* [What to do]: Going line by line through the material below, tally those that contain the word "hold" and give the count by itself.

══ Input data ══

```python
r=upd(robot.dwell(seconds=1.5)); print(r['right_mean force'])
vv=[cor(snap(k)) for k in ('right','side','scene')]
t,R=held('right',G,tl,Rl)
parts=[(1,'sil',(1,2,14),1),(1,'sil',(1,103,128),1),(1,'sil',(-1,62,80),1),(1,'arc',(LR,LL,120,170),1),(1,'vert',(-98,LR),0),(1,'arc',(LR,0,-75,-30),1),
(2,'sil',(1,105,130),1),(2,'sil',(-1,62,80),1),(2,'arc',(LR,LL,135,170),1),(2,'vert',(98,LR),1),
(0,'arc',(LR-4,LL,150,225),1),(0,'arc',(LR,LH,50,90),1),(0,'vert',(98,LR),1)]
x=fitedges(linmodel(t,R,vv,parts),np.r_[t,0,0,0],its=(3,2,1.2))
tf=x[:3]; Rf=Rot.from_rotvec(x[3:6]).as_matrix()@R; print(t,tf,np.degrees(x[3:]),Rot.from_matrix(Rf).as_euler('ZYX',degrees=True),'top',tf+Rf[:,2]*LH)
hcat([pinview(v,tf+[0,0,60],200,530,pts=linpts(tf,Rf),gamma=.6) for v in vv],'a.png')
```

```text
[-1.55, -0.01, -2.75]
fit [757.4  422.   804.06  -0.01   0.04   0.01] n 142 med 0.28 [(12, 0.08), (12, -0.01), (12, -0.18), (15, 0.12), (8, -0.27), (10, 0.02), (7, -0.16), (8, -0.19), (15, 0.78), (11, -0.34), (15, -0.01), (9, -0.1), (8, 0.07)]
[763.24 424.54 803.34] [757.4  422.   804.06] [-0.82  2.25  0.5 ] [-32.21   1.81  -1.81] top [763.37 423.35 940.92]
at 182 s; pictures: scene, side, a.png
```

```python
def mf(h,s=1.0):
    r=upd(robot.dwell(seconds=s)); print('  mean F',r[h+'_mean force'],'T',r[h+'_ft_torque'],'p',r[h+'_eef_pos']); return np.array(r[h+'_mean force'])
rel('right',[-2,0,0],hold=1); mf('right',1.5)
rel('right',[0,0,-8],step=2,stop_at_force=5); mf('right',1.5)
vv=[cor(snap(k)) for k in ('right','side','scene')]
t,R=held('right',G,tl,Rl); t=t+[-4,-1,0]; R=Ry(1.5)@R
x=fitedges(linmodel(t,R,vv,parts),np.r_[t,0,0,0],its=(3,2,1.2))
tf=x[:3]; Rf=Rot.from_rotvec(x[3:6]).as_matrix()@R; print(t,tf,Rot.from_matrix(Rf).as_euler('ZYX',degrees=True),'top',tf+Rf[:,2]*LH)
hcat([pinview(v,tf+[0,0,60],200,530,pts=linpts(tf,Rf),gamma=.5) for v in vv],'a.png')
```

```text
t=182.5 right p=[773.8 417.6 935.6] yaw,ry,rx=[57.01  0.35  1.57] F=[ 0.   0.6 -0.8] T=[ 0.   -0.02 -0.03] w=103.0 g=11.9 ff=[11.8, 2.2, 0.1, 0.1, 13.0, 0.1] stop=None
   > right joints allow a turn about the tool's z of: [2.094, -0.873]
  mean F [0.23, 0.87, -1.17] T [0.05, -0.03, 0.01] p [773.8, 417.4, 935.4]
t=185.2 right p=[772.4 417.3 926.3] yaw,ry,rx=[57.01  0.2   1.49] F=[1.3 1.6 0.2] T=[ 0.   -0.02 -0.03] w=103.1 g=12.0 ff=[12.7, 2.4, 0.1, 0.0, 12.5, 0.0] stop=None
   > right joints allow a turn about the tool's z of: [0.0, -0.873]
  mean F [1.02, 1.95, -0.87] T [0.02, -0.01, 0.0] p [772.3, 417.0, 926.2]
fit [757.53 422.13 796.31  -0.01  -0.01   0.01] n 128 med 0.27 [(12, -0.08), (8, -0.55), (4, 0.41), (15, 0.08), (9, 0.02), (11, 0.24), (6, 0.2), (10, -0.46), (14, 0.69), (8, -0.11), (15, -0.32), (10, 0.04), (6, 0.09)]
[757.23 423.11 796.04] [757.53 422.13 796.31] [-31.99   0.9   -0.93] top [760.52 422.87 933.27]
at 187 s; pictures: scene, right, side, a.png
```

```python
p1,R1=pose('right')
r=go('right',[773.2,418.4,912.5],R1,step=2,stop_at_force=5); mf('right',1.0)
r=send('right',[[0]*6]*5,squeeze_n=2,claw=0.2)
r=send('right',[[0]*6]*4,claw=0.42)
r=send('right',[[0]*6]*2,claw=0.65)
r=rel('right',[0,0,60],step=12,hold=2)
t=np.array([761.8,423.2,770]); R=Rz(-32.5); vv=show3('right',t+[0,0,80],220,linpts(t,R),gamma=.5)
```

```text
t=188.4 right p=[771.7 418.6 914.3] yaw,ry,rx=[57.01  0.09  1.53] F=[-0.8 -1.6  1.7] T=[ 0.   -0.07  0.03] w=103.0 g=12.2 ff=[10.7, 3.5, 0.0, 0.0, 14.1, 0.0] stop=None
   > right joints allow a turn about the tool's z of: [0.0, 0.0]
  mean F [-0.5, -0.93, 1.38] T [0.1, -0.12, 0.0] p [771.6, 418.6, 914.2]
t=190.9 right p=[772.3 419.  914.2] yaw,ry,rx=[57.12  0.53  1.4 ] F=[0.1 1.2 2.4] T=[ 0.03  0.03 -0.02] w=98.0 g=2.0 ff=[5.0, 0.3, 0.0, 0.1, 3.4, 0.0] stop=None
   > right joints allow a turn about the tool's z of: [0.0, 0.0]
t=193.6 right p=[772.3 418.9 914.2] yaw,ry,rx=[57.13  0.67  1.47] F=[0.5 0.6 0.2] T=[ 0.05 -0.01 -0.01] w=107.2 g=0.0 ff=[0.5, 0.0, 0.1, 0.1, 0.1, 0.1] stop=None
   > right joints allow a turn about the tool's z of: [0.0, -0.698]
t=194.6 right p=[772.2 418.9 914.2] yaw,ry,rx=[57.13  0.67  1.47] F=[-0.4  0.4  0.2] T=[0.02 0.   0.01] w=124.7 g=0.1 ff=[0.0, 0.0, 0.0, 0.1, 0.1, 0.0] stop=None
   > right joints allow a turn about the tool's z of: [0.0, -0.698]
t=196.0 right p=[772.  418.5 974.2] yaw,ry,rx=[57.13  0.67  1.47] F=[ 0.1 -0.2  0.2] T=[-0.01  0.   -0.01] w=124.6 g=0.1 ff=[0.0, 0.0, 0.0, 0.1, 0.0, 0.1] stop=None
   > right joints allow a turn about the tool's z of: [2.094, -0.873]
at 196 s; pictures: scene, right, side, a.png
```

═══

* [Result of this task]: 2